Gustav Holst, the English composer best known for his orchestral suite The Planets, was a man of many interests and influences, musical and otherwise, from Walt Whitman to Wagner, socialism to Hindu mysticism. Among other accomplishments, he contributed to the genesis of 20th century English-language opera with his brief one-act work of 1908, Savitri (Opus 25), based on an episode from the the ancient epic known as the Mahabharata, with a libretto translated from the Sanskrit by the composer.

Michael Scarcelle, left, Rufus Müller, and Heather Johnson in "Savitri," presented with "The Wandering Scholar" at 59E59 Theaters. Photo by Tina Buckman
Savitri and her woodsman husband Satyavan live a rough existence in the woods sustained by a deep devotion to one another, until Death personified pays them a visit. It's a distressing tale in Holst's chamber opera version, in which the bulk of the heavy musical lifting falls on the mezzo-soprano who plays Savitri – at the evening performance I attended, the crystal-voiced and emotionally intense Heather Johnson. Philip Shneidman, Founder and Artistic Director of the little OPERA Theatre of NY, which we have to thank for this production, stages Savitri like a silent-era horror film, with exaggeratedly slow movements, breast-beating emoting, and actually scary special effects.
The mesmerizing Ms.
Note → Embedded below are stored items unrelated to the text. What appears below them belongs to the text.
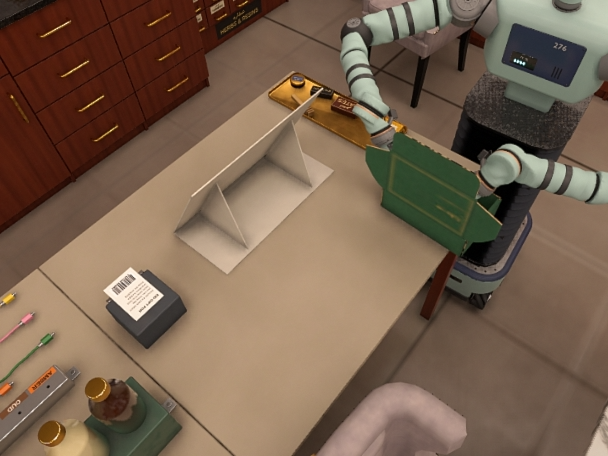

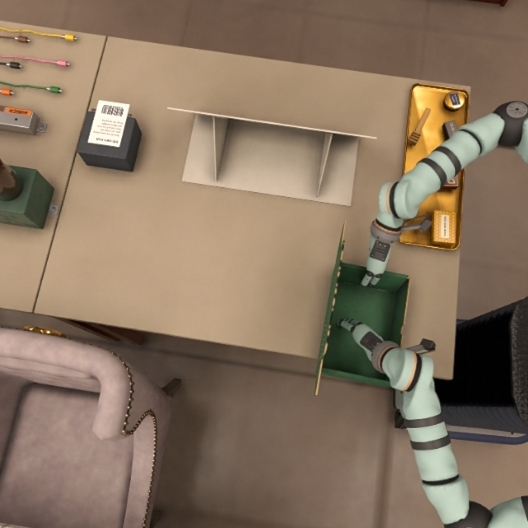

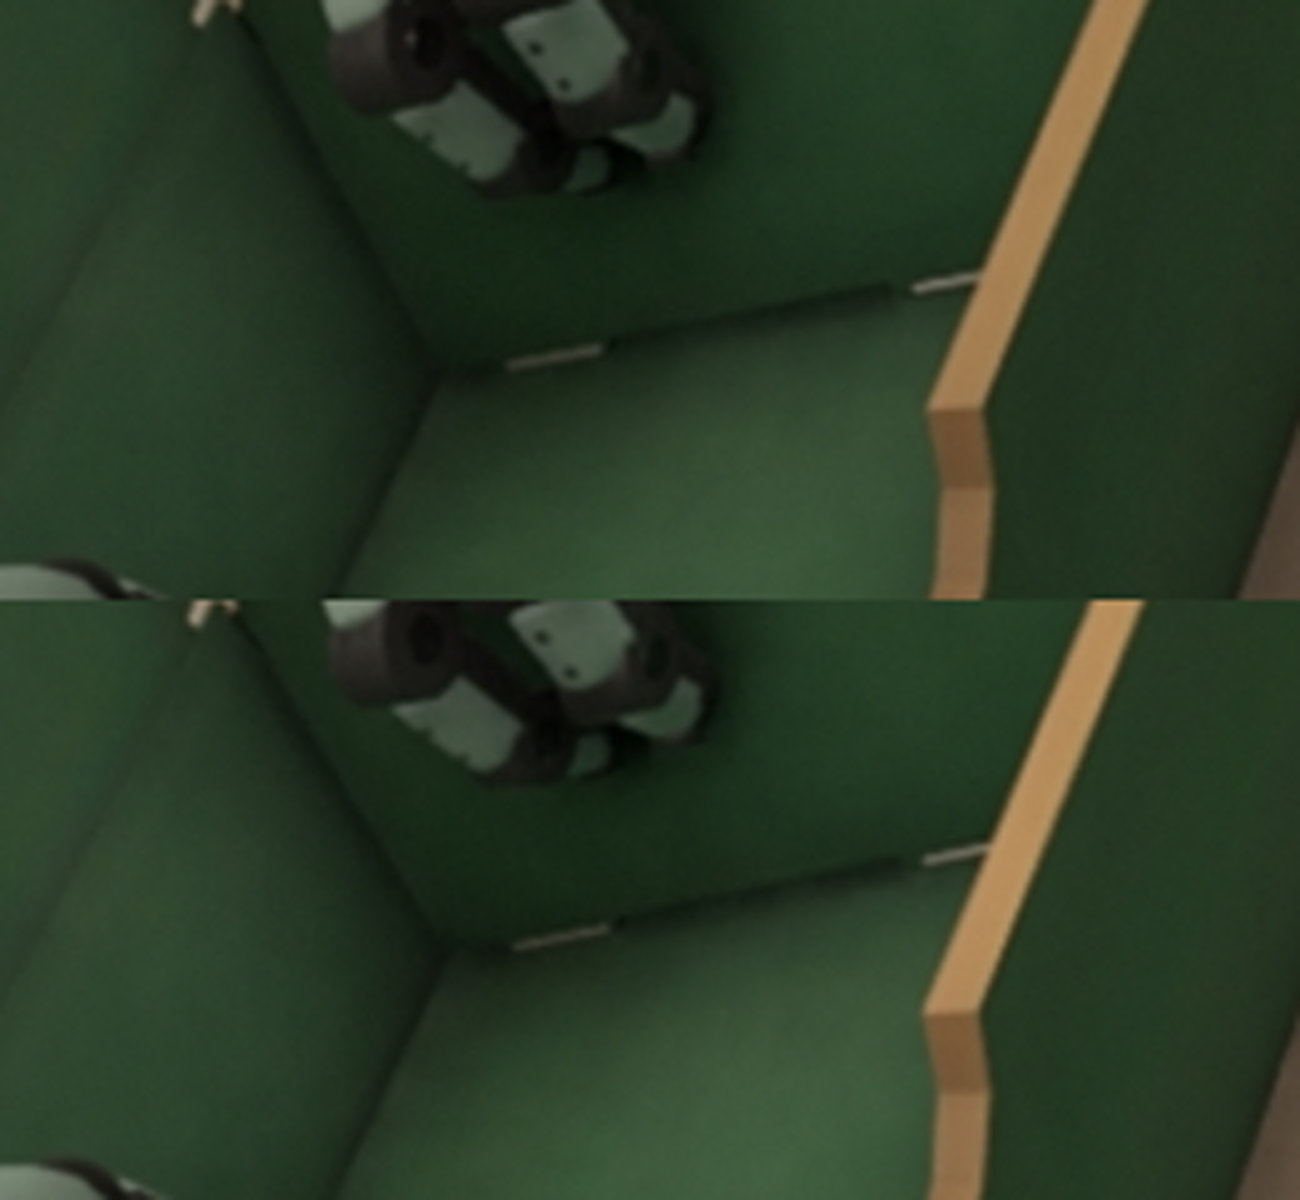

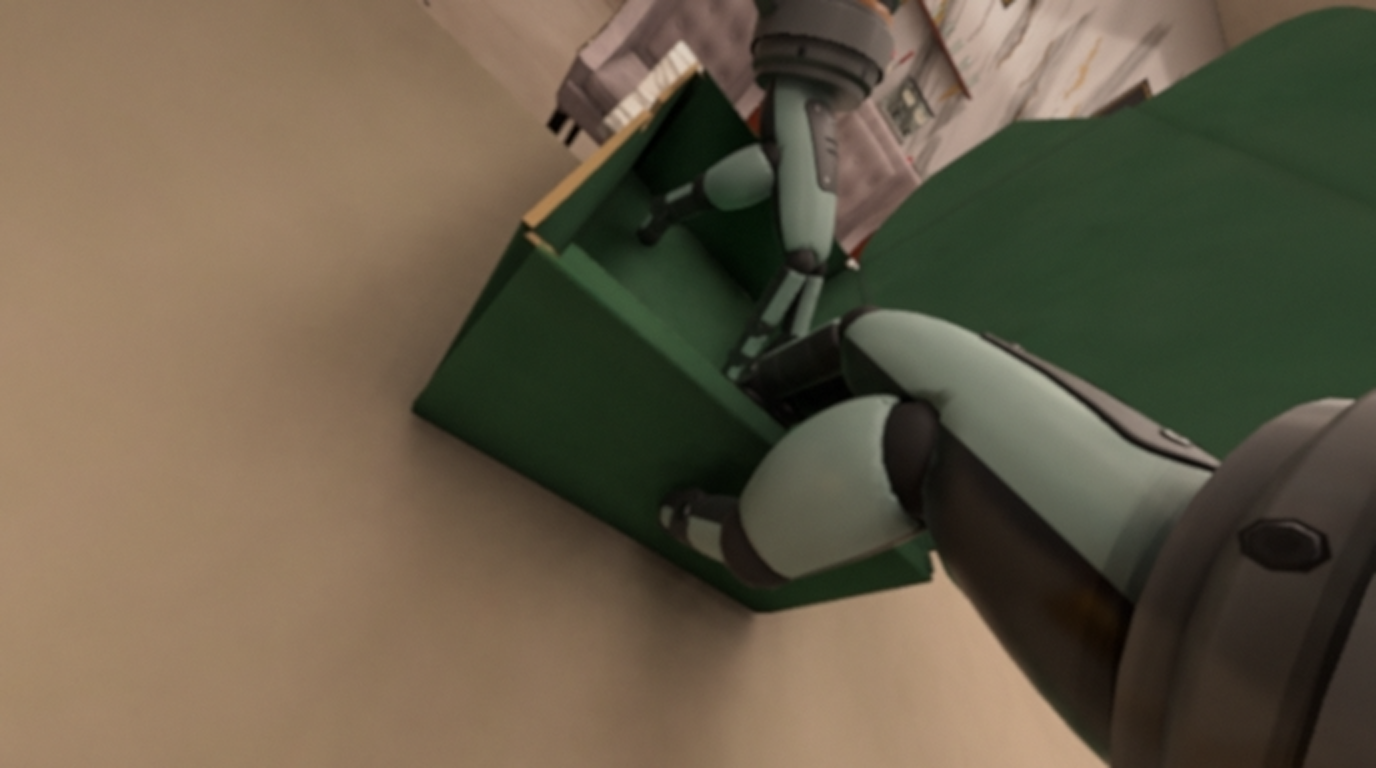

Johnson was ably matched by tenor Rufus Müller as her devoted husband Satyavan, though he strained on a few high notes. As Death, bass-baritone Michael Scarcelle was effectively terrifying, but his tone tended to lack clarity. A choir of eight female singers added angelic seriousness to the sombre scenes with episodes of Holst's haunting multi-part harmonies. The music overall is a careful balance of the harmonious and the unexpected.
I would have enjoyed this spectacle more, though, had it preceded rather than followed the lively and humorous The Wandering Scholar, a work from later in Holst's life (opus 50) which the composer never lived to see performed. It's hard to image Holst not liking this version, a chamber-performance reduction created by Benjamin Britten and Holst's daughter Imogen Holst after the composer's death, with a libretto by Clifford Bax.